Gdy Robert Kubica podejmował się próby powrotu do Formuły 1, to wielu ekspertów podkreślało, że jego historia jest gotowym scenariuszem na film. Parę miesięcy od momentu, w którym 33-latek został kierowcą rezerwowym Williamsa, materiału mamy tyle, że można z tego spokojnie zrobić serial. I to taki na co najmniej kilka sezonów.

Bo jeszcze zimą niektórzy wylewali wiadro pomyj na Brytyjczyków z Grove za to, że wybrali pieniądze Siergieja Sirotkina, a nie talent polskiego kierowcy. Gdy jednak okazało się jak niekonkurencyjny jest tegoroczny samochód Williamsa, doszła refleksja, że może lepiej, iż Kubica nie jeździ nim na co dzień. Bo 33-latek byłby łatwym celem do ataku, biorąc pod uwagę jego długą nieobecność w F1.

Kubica robi jednak wszystko, co w jego mocy i przy okazji pokazuje szefom, że najlepszego kierowcę trzymają na ławce rezerwowych. Trudno o inne wnioski, skoro Polak w piątkowym treningu był szybszy od Strolla i Sirotkina, skoro w środowym teście z łatwością rozprawił się z czasem ustanowionym przez Olivera Rowlanda.

Ktoś powie, że to tylko testy, że nie wiemy ile paliwa w swoim samochodzie miał Kubica i tak dalej. Argumenty, które słyszeliśmy już zimą. Wtedy choć jego wynik był lepszy od Sirotkina, to niektórzy zawzięcie podkreślali, że "wewnętrzna analiza Williamsa" pokazała lepsze tempo Rosjanina. Dlatego lepiej dla Polaka, gdy to on kończy kilkudniowy pobyt na torze Catalunya z najlepszym czasem wśród reprezentantów ekipy z Grove. Bo gdyby było na odwrót, krytycy Kubicy otrzymaliby do ręki argumenty, że nie jest on wybawieniem dla zespołu.

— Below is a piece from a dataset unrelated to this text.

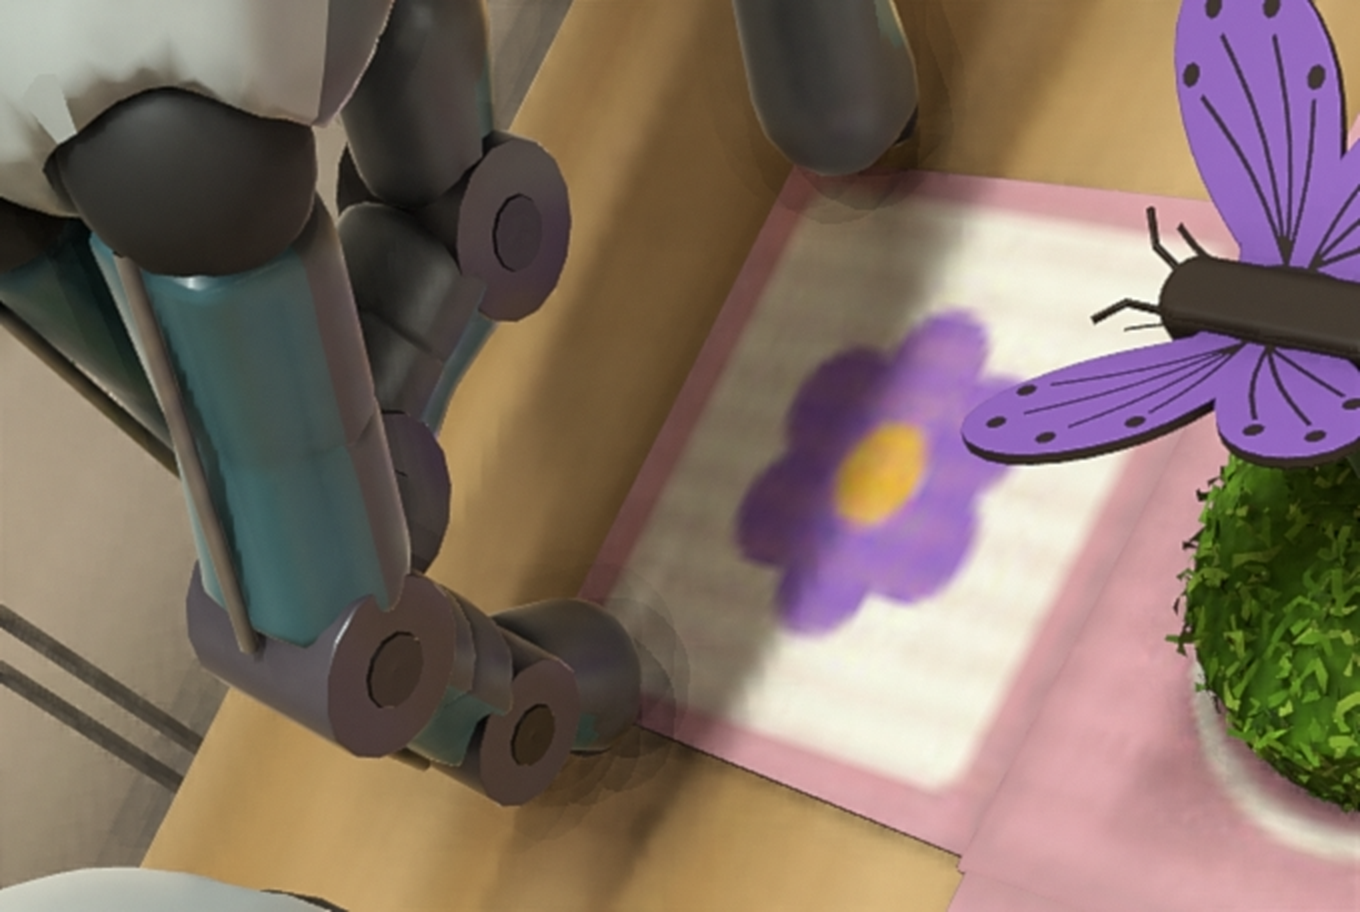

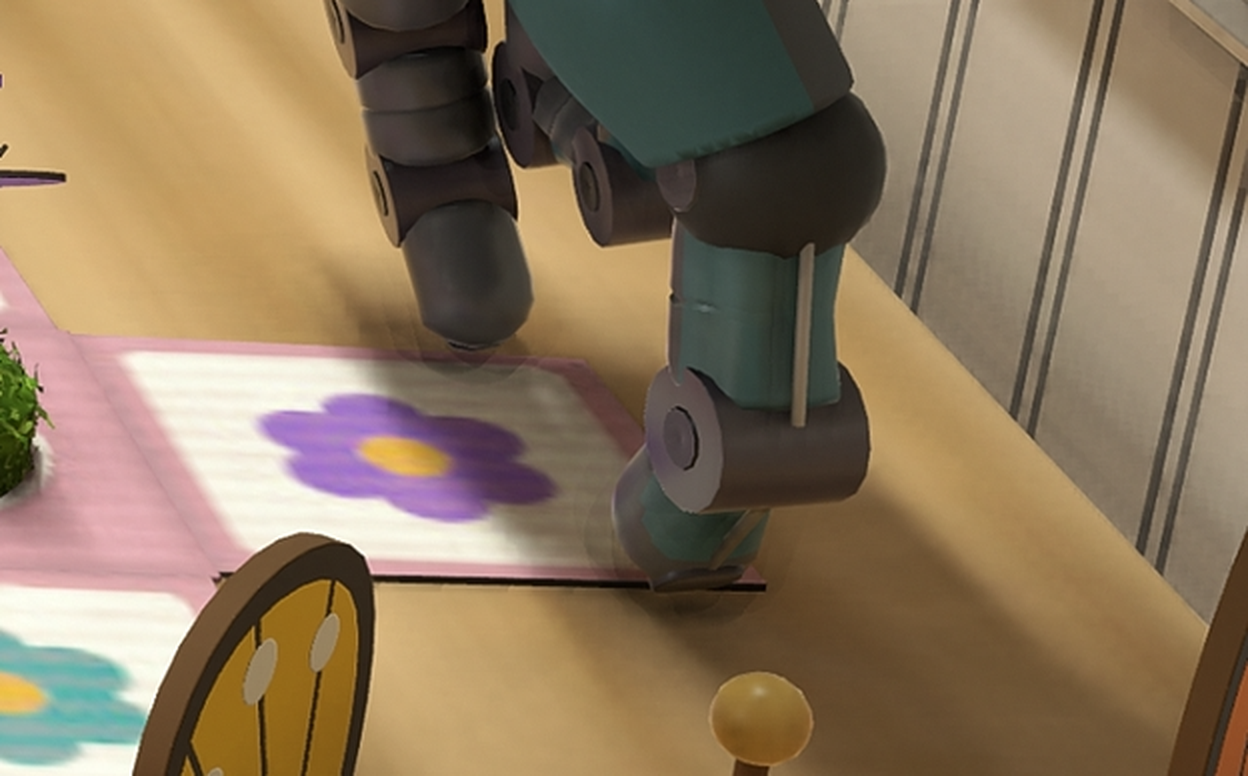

Gorzej, jeśli popatrzymy, w którym miejscu znajduje się Williams. W F1 nie zrobi się kilku kroków naprzód, więc nie należało oczekiwać, że poprawki w modelu FW41 przywiezione do Barcelony sprawią, że brytyjska ekipa nagle zamelduje się w środku stawki. Kubica był w piątek najszybszy z reprezentantów Williamsa, ale był też przedostatni w całej stawce. Tracił do najszybszego Valtteriego Bottasa 3.3 s. Trudno zatem się dziwić, że po wyjściu z samochodu polski kierowca mówił o braku przyjemności z jazdy i że FW41 prowadzi się w sposób żenujący.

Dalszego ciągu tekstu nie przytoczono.